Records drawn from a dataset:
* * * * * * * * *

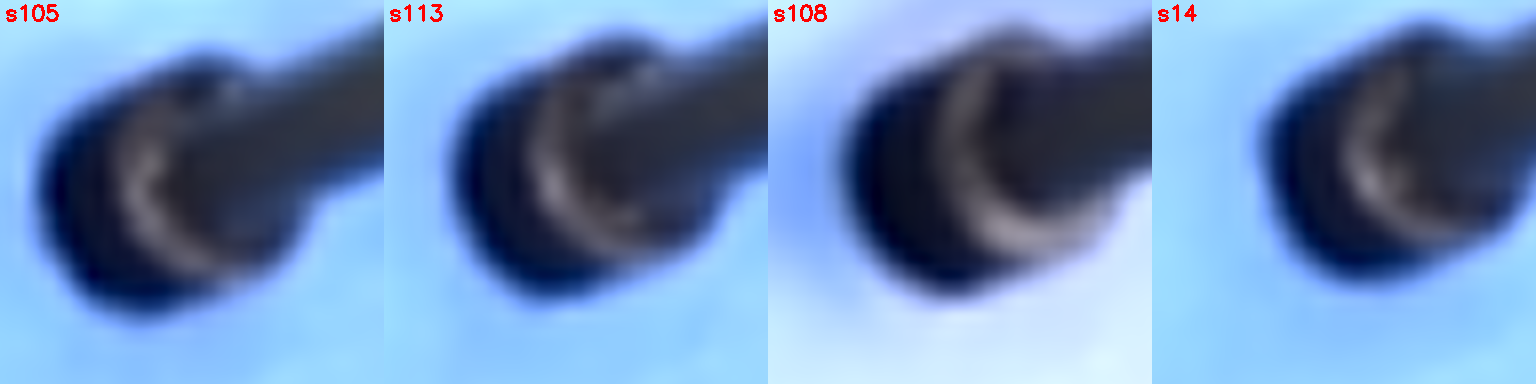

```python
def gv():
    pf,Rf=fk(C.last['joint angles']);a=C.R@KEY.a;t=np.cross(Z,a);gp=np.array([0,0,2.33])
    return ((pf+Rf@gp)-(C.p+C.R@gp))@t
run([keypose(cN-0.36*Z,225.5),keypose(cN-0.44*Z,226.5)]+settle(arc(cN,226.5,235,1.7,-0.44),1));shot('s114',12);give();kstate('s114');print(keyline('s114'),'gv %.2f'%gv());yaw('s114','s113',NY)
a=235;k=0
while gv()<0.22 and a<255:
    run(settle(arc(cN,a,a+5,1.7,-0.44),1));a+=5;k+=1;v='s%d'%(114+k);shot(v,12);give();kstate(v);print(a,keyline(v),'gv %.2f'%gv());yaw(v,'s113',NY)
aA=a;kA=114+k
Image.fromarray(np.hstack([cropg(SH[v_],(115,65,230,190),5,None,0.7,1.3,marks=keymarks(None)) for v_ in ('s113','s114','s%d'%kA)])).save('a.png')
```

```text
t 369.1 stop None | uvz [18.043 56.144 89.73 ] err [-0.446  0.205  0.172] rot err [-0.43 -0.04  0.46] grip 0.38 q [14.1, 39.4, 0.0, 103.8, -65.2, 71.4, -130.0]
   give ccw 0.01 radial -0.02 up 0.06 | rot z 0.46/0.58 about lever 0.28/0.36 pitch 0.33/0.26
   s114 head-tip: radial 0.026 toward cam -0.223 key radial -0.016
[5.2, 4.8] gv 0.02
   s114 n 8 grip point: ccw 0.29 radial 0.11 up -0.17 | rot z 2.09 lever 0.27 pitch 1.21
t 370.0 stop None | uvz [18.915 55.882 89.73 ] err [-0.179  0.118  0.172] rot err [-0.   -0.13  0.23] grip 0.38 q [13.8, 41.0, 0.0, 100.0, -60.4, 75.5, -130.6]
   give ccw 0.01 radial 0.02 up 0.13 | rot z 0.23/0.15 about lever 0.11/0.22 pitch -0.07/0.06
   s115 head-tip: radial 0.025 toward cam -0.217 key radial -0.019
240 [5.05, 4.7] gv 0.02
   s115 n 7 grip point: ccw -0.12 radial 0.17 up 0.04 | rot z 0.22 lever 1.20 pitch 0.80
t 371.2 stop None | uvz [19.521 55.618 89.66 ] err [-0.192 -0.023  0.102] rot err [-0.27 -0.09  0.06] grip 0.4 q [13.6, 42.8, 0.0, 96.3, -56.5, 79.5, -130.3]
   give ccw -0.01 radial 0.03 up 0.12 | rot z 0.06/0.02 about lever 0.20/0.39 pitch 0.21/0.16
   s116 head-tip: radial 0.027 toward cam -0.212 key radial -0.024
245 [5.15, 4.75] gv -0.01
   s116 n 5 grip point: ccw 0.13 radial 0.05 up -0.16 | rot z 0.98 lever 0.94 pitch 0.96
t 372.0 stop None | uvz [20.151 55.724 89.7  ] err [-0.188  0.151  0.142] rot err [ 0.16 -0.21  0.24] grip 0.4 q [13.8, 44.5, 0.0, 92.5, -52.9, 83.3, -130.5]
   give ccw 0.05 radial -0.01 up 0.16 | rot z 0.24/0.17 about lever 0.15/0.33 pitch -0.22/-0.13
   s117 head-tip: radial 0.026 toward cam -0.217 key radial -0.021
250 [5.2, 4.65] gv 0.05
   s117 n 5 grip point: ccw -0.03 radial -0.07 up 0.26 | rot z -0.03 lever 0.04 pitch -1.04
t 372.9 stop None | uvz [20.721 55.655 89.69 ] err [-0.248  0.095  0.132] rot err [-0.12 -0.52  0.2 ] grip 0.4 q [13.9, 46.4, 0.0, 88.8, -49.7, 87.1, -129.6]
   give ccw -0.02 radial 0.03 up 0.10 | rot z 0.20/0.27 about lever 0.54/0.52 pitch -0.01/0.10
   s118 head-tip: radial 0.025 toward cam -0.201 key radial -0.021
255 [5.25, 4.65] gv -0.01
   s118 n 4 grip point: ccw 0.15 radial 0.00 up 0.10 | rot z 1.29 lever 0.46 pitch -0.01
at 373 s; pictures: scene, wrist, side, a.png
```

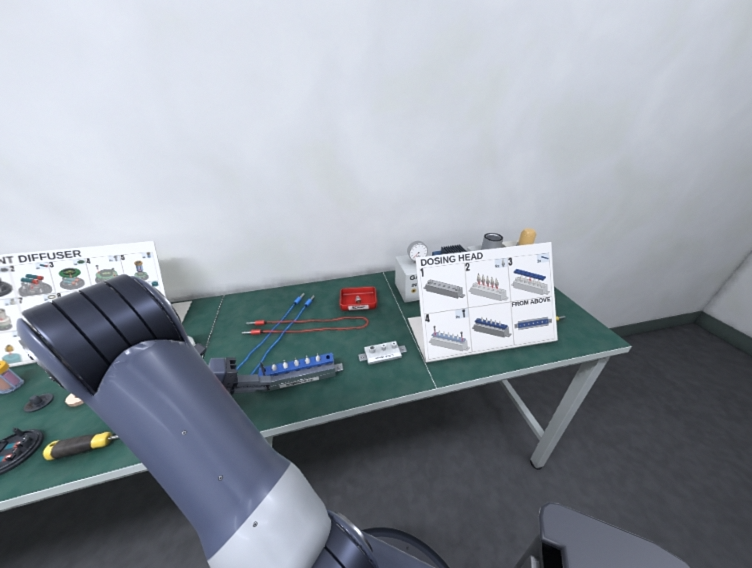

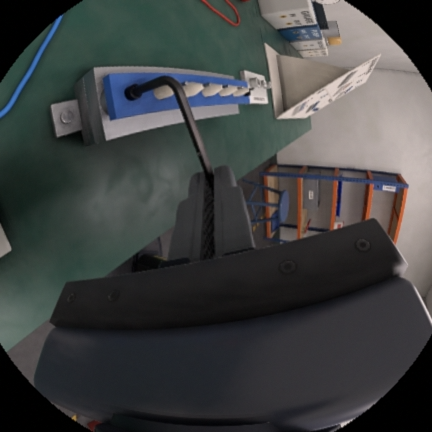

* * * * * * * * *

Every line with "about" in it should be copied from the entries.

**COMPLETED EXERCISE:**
   give ccw 0.01 radial -0.02 up 0.06 | rot z 0.46/0.58 about lever 0.28/0.36 pitch 0.33/0.26
   give ccw 0.01 radial 0.02 up 0.13 | rot z 0.23/0.15 about lever 0.11/0.22 pitch -0.07/0.06
   give ccw -0.01 radial 0.03 up 0.12 | rot z 0.06/0.02 about lever 0.20/0.39 pitch 0.21/0.16
   give ccw 0.05 radial -0.01 up 0.16 | rot z 0.24/0.17 about lever 0.15/0.33 pitch -0.22/-0.13
   give ccw -0.02 radial 0.03 up 0.10 | rot z 0.20/0.27 about lever 0.54/0.52 pitch -0.01/0.10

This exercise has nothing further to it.